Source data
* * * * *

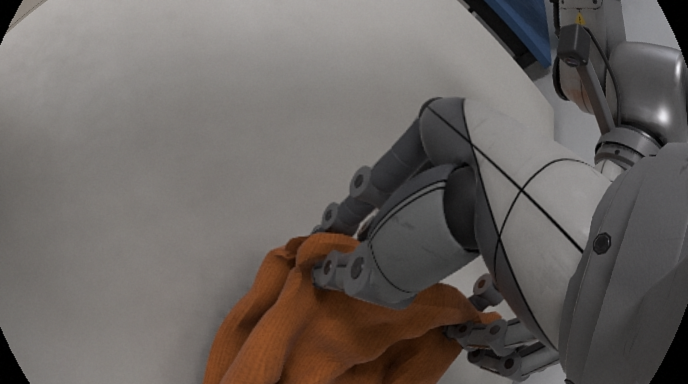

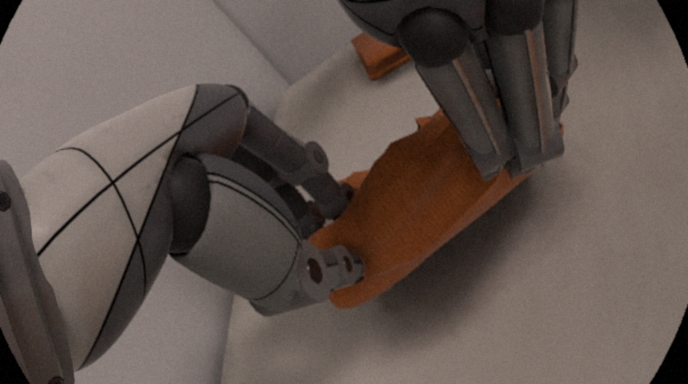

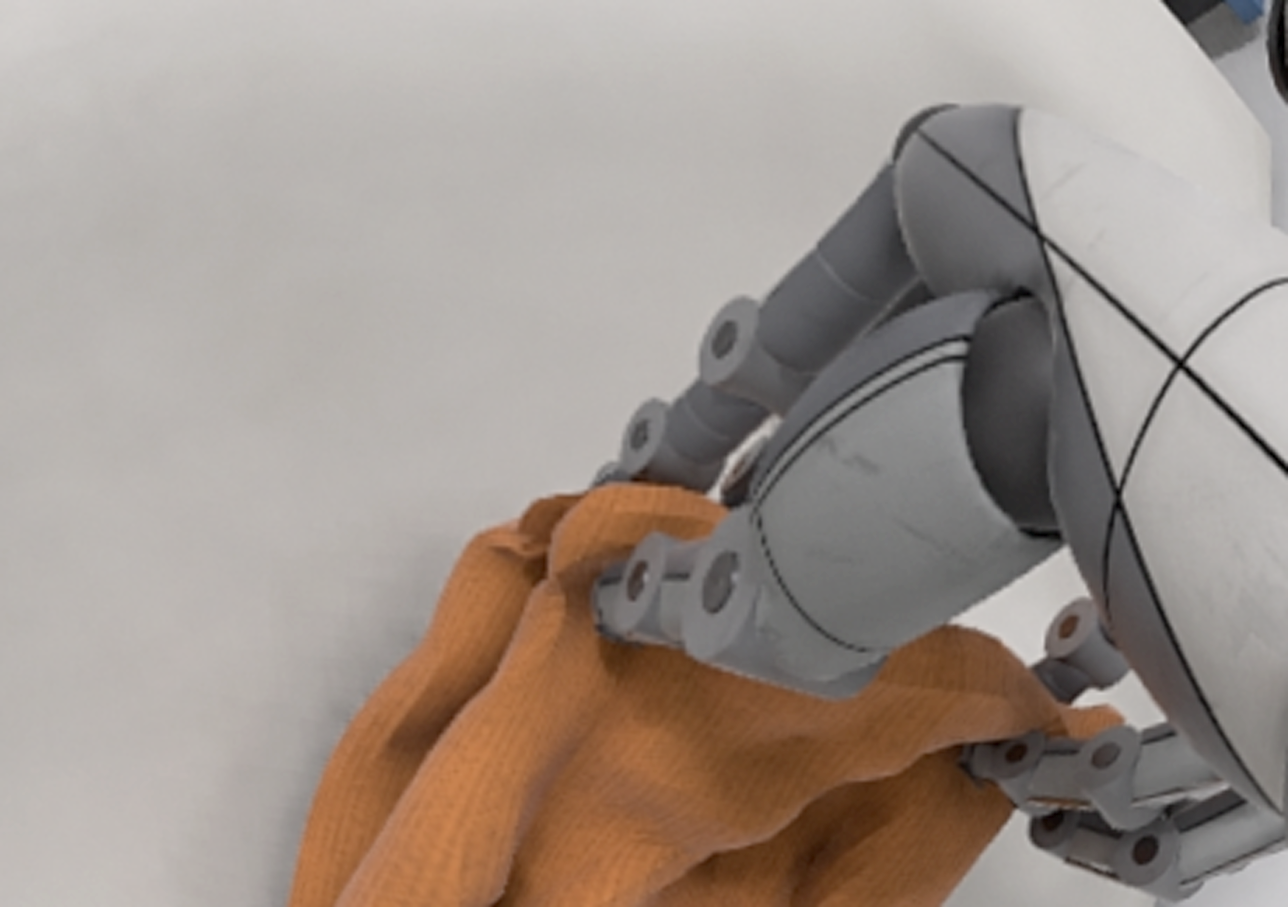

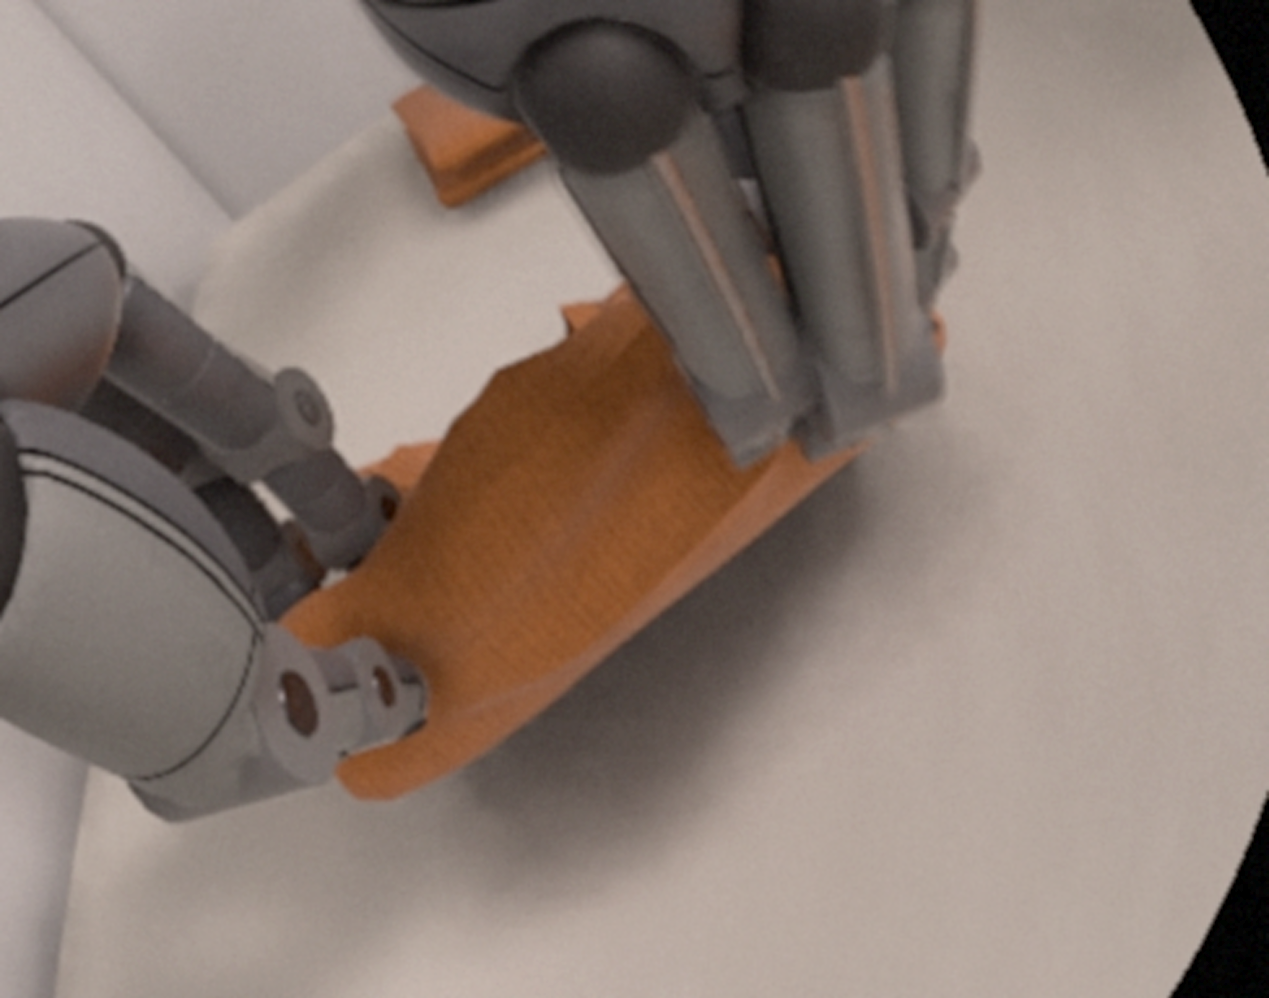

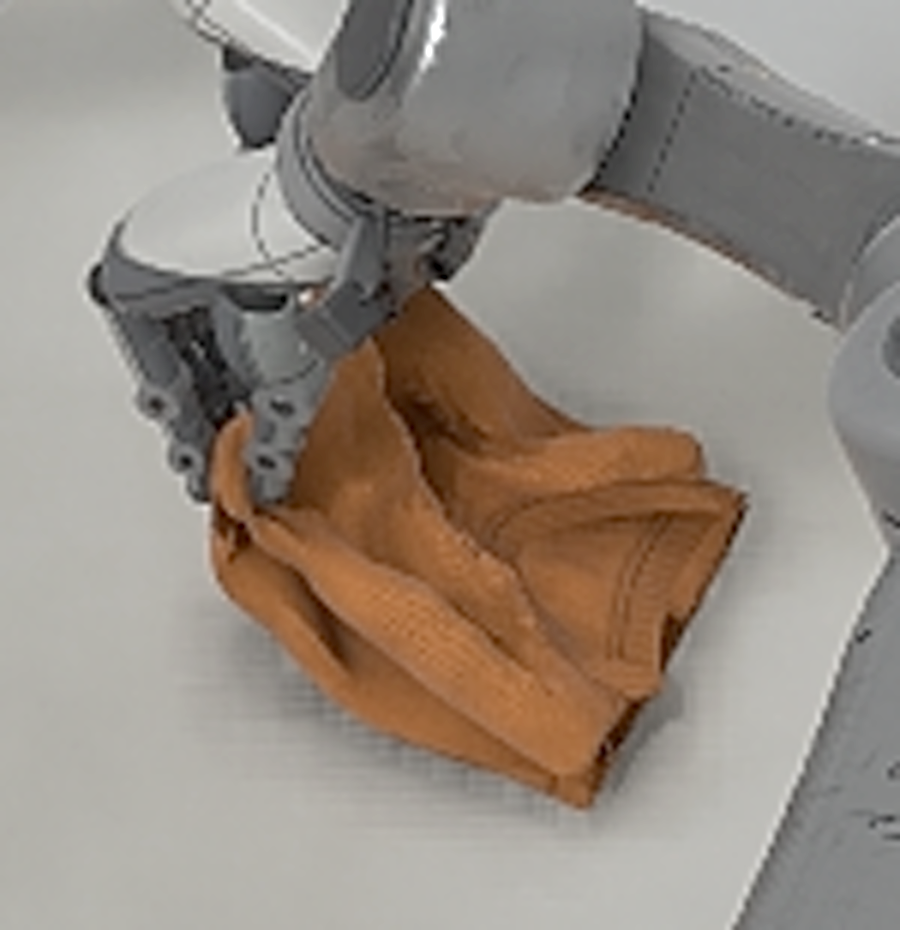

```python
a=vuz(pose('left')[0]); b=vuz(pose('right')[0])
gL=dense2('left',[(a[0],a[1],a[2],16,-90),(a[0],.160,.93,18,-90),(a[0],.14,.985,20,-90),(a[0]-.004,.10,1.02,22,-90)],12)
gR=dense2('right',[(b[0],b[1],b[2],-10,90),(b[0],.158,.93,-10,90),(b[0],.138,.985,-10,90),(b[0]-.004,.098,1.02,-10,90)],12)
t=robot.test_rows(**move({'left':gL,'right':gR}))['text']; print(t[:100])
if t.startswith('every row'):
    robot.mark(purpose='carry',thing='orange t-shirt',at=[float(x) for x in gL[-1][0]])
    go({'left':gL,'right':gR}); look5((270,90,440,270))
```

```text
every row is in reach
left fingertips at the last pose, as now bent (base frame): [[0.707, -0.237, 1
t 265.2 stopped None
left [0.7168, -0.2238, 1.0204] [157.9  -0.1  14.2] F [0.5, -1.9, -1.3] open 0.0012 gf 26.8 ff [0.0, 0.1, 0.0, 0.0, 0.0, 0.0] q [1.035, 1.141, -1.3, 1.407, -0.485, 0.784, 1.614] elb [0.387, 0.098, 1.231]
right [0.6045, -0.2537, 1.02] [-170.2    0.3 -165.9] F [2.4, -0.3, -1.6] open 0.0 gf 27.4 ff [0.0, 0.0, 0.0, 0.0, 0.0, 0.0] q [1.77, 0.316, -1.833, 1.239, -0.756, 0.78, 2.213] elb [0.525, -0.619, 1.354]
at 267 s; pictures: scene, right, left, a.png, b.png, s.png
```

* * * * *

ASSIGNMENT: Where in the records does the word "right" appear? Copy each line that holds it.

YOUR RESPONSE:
a=vuz(pose('left')[0]); b=vuz(pose('right')[0])
gR=dense2('right',[(b[0],b[1],b[2],-10,90),(b[0],.158,.93,-10,90),(b[0],.138,.985,-10,90),(b[0]-.004,.098,1.02,-10,90)],12)
t=robot.test_rows(**move({'left':gL,'right':gR}))['text']; print(t[:100])
    go({'left':gL,'right':gR}); look5((270,90,440,270))
right [0.6045, -0.2537, 1.02] [-170.2    0.3 -165.9] F [2.4, -0.3, -1.6] open 0.0 gf 27.4 ff [0.0, 0.0, 0.0, 0.0, 0.0, 0.0] q [1.77, 0.316, -1.833, 1.239, -0.756, 0.78, 2.213] elb [0.525, -0.619, 1.354]
at 267 s; pictures: scene, right, left, a.png, b.png, s.png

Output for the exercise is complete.